Para o ministro, “é plausível a tese no sentido de que o ato normativo do CNJ ora impugnado esbarra em obstáculos de ordem constitucional, principalmente no tocante ao pacto federativo e à autonomia do Tribunal local para efetuar a sua organização judiciária interna”. Com informações da assessoria de imprensa do STF.

MS 33.080

Clique aqui para ler a decisão.

Revista Consultor Jurídico, 24 de julho de 2014, 12h02

Comentários de leitores

2 comentários

O vazio de Lewandoski

ABSipos (Advogado Autônomo)

O rigor formal e apego às leis em detrimento dos princípios constitucionais e da função social do Direito caracterizam um juiz incompetente, ou vazio. Vazio de amor ao Direito, vazio de coragem e vazio de importância ao desenvolvimento de um Estado Social.

É assim que vejo o Lewandoski, pessoa que cumpre a função que seria (melhor) exercida por um computador devidamente configurado e abastecido com todas as leis existentes em nosso ordenamento e que aplicaria, matematicamente, a aparentemente, solução mais correta ao caso, mantendo o status quo inalterado (redundâncias!).

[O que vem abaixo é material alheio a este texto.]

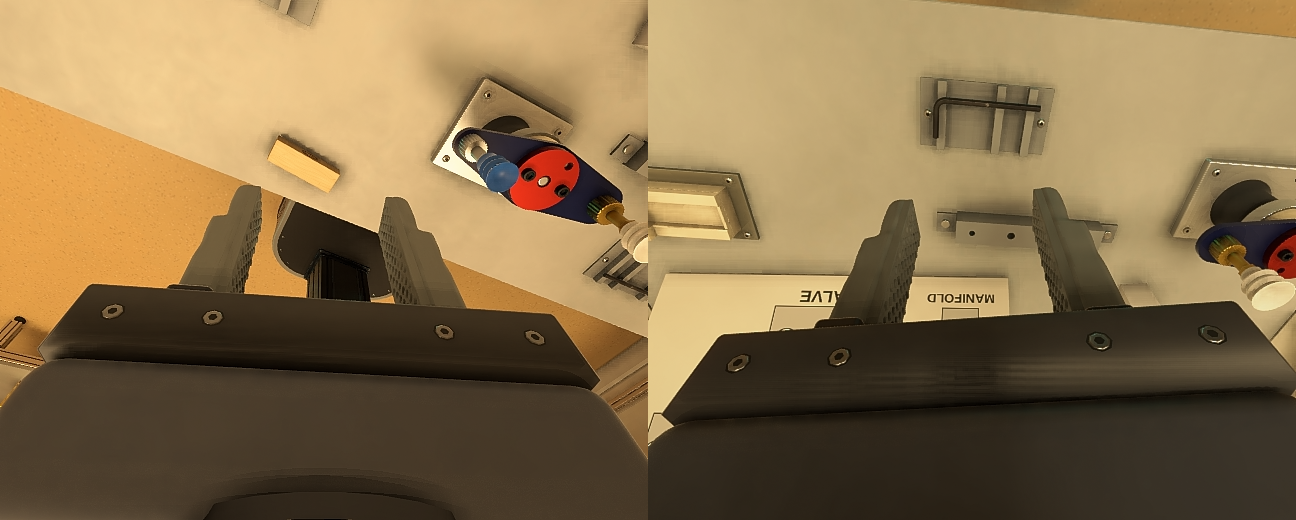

Ao Colega "mfontam": O colega provavelmente vive alguma realidade que não compartilho. Pela minha experiência, o corporativismo é algo gritante e vergonhoso, sendo que as tais "punições" que o colega afirma soam como piadas, visto se tratar de, quando muito, aposentadoria compulsória (em casos graves), com proventos proporcionais até o final de suas vidas, situação de conforto que poucos fazem jus no país.

Caça as bruxas!

mfontam (Advogado Sócio de Escritório - Administrativa)

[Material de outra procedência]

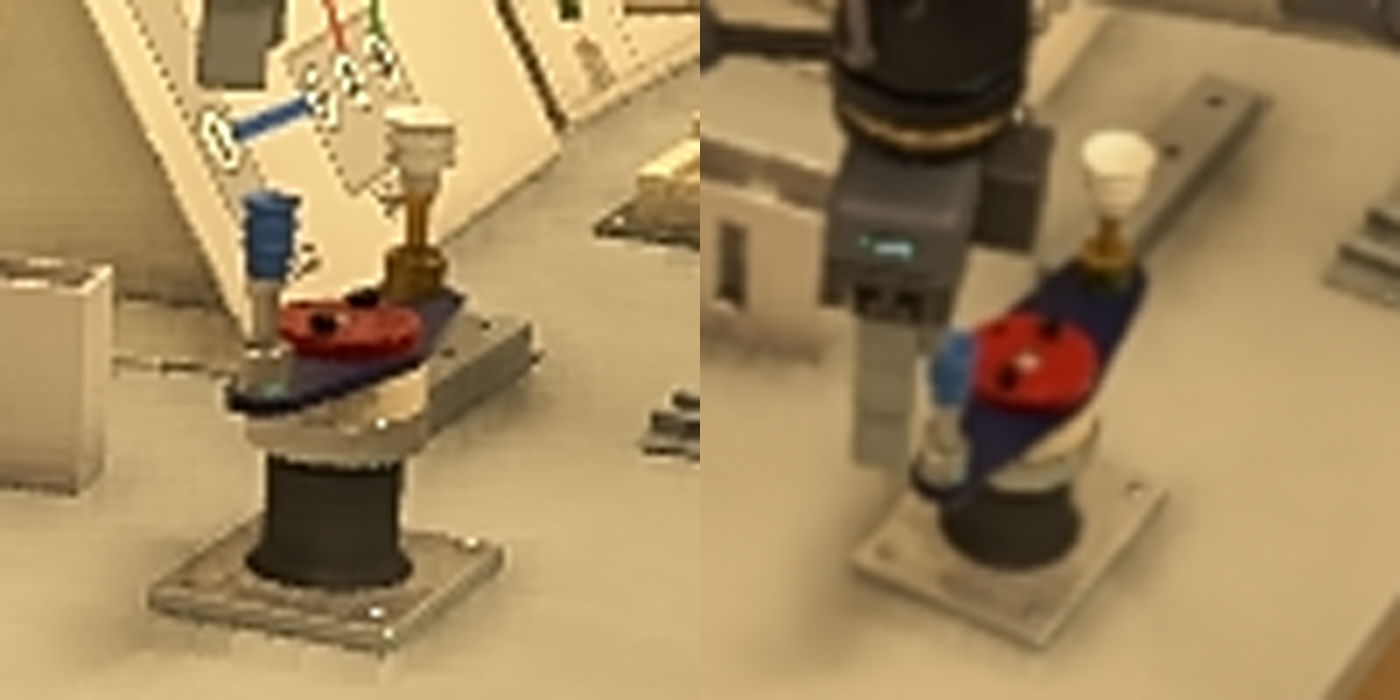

Salvo engano, já faz algum tempo que está havendo uma caça as bruxas contra os magistrados. Um presidente de tribunal afastado porque as contas estaria erradas. Outro dia, outro desembargador afastado porque paquerou. Outro dia uma desembargadora e uma juíza afastadas porque a decisão judicial que emitiram estaria equivocada. Ou seja, não estaria havendo muita hipocrisia e um moralismo barato que acabaram por eleger os magistrados como os bodes espiatorios. Isso faz lembrar em certa época da Alemanha, que tudo era culpa dos judeus! Agora, na justiça brasileira, tudo e culpa dos juízes! Impressionante a quantidade de magistrados que estão sendo afastados e punidos por decisões judiciais. Caberia ao STF averiguar se isso esta correto e se não há um sensacionalismo barato e exibicionista nesses assassinatos de reputações juízes.